Tiernan-Locke was asked by the BBC if the team had been tainted by the Wiggins controversy.

“That’s a difficult one,” he answered. “For me, not personally. What Bradley won in the run up to that 2012 Tour de France win I personally believe it’s a case of preventing anything that might have derailed their plans, but I do think they have become tainted.

“People I have spoken to, out of training, it has kind of tainted their image somewhat. I think their modus operandi was to put things out in the public domain and look transparent and not have anything to hide. It’s somewhat less than transparent.”

He said that the handing out of Tramadol at the 2012 world championships was another example of the grey area potentially being exploited for success.

“That is the only thing that leads me to believe that there might be something against the spirit of the sport,” he said. “Riders are calling for those [Tramadol tablets – ed.] to be banned because you are getting guys taking so many of them, a cocktail with caffeine, that they don’t know what they are doing on the bike and causing crashes and taking risks.
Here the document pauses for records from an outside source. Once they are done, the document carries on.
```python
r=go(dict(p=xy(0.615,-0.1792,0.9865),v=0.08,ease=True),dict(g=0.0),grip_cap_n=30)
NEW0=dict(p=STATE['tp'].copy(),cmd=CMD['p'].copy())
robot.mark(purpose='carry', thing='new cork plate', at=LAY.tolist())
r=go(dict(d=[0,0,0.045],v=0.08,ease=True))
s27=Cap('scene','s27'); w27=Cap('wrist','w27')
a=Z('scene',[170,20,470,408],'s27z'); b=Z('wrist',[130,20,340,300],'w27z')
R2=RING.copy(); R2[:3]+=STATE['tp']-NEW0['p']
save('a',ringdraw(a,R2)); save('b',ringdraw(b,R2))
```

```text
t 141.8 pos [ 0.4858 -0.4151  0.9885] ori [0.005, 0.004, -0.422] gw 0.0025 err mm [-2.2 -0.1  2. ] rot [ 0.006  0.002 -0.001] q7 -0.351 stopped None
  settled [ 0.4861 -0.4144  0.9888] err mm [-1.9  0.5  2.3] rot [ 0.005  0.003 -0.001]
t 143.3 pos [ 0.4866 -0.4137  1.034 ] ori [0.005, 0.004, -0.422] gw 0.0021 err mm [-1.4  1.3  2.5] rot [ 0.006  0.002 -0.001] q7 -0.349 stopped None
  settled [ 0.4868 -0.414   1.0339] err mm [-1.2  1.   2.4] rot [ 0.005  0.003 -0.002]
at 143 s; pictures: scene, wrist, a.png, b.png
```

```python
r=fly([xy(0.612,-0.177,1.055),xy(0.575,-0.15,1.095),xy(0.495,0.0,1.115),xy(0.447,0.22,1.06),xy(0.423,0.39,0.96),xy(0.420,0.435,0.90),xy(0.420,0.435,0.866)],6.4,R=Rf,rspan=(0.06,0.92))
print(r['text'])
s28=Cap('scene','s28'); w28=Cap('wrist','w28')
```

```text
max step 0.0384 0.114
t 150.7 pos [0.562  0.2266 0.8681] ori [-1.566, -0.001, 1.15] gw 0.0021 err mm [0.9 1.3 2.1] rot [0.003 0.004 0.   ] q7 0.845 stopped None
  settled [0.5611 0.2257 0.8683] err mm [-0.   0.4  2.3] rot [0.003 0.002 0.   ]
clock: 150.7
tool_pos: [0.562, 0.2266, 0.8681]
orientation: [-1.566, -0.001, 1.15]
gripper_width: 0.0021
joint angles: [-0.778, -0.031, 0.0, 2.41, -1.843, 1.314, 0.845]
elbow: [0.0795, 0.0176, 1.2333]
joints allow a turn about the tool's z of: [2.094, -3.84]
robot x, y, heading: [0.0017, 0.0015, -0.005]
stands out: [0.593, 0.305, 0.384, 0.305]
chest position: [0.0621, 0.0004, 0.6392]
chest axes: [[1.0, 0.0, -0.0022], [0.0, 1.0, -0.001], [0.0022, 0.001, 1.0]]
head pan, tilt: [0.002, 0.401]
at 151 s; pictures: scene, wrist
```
At the time it was quite prevalent.”

Tiernan-Locke was also asked about his own two year ban for doping, and if he continued to maintain his innocence.

“I am absolutely sticking to that, “ he said. He was banned as a result of a biological passport anomaly and reiterated that dehydration and other factors were responsible.

“Once you are judged in the court of public opinion, even before I had been to a hearing, it is very difficult to undo that.”

He said that he understood how people could find his denials hard to believe.

“If the shoe was on the other foot, I might think in a similar fashion,” he said.

Tiernan-Locke said that he went through a difficult period after the verdict. “In 2014 when the decision was made, that was really difficult. I just wanted to go to bed and not get back out.

“I’d put so much hope in the result that I’d get cleared and be racing again, so that that was a bitter pill to swallow, to put it mildly. It is a bit of a cliché, but time has kind of healed that.”

He indicated to the BBC that he was planning on racing again next season.

“I’m not someone who is just going to cancel life and not move on. It’s just about picking up the pieces and rebuilding,” he said.

“It’s such a lifestyle shift, I haven’t been used to over the last couple of years. Disowning cycling, kind of being bitter about it to just embracing it and enjoying it again.

“I didn’t touch a bike for ages, I thought I was done with it. Now I’m trying to put something back into the sport again.”